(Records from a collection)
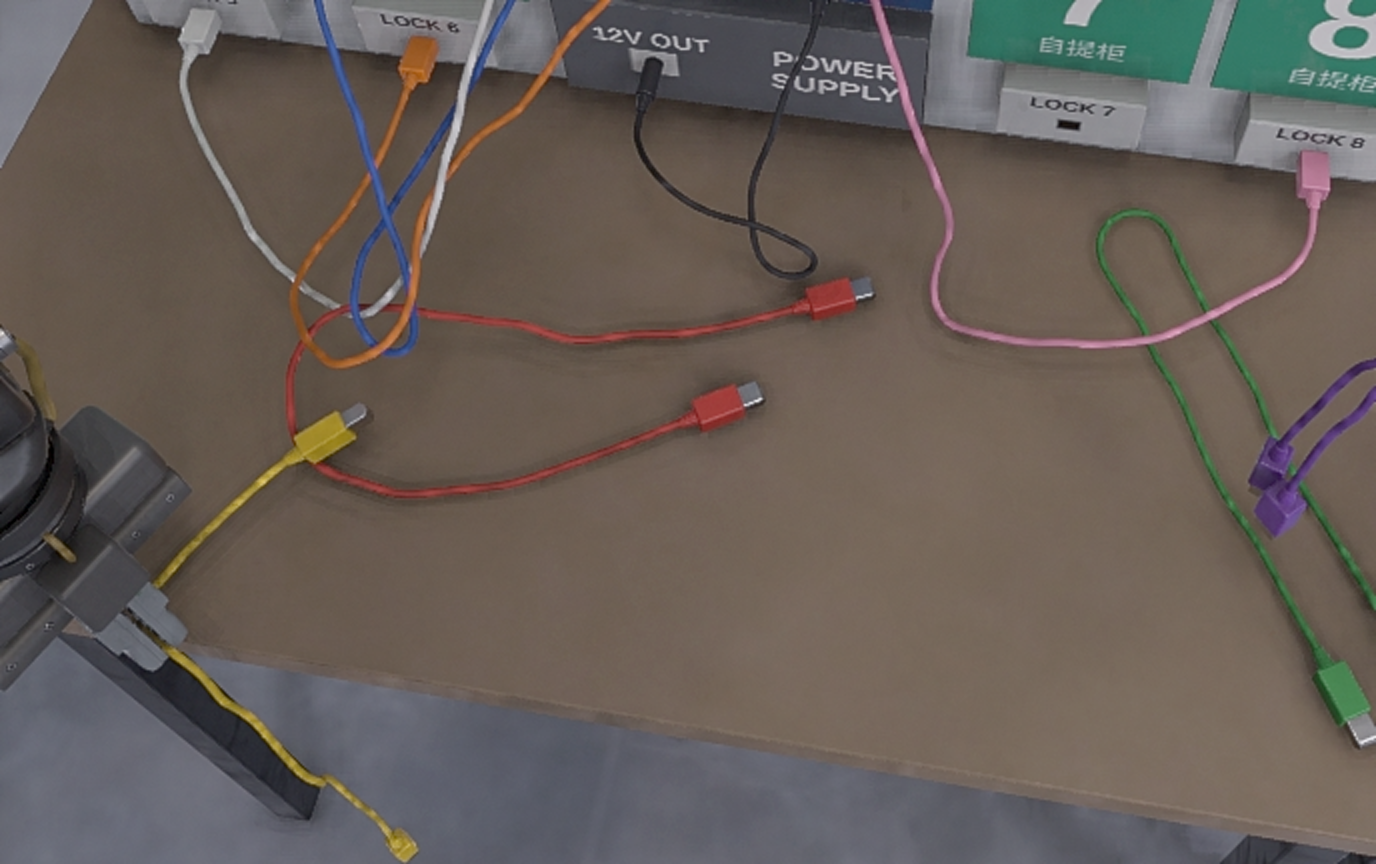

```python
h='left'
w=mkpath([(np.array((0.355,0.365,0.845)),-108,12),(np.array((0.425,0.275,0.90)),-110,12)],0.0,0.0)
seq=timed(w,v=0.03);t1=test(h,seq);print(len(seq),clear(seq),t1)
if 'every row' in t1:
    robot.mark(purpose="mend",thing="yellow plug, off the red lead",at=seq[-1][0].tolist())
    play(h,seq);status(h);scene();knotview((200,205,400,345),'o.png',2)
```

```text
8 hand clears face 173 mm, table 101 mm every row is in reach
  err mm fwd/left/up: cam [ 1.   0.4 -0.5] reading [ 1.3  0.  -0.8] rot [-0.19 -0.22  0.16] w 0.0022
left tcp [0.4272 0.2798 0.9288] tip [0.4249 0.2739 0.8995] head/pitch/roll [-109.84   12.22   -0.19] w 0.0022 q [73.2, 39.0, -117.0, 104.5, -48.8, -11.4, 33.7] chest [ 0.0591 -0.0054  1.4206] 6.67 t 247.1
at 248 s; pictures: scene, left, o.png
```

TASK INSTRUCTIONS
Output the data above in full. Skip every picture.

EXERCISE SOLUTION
```python
h='left'
w=mkpath([(np.array((0.355,0.365,0.845)),-108,12),(np.array((0.425,0.275,0.90)),-110,12)],0.0,0.0)
seq=timed(w,v=0.03);t1=test(h,seq);print(len(seq),clear(seq),t1)
if 'every row' in t1:
    robot.mark(purpose="mend",thing="yellow plug, off the red lead",at=seq[-1][0].tolist())
    play(h,seq);status(h);scene();knotview((200,205,400,345),'o.png',2)
```

```text
8 hand clears face 173 mm, table 101 mm every row is in reach
  err mm fwd/left/up: cam [ 1.   0.4 -0.5] reading [ 1.3  0.  -0.8] rot [-0.19 -0.22  0.16] w 0.0022
left tcp [0.4272 0.2798 0.9288] tip [0.4249 0.2739 0.8995] head/pitch/roll [-109.84   12.22   -0.19] w 0.0022 q [73.2, 39.0, -117.0, 104.5, -48.8, -11.4, 33.7] chest [ 0.0591 -0.0054  1.4206] 6.67 t 247.1
at 248 s; pictures: scene, left, o.png
```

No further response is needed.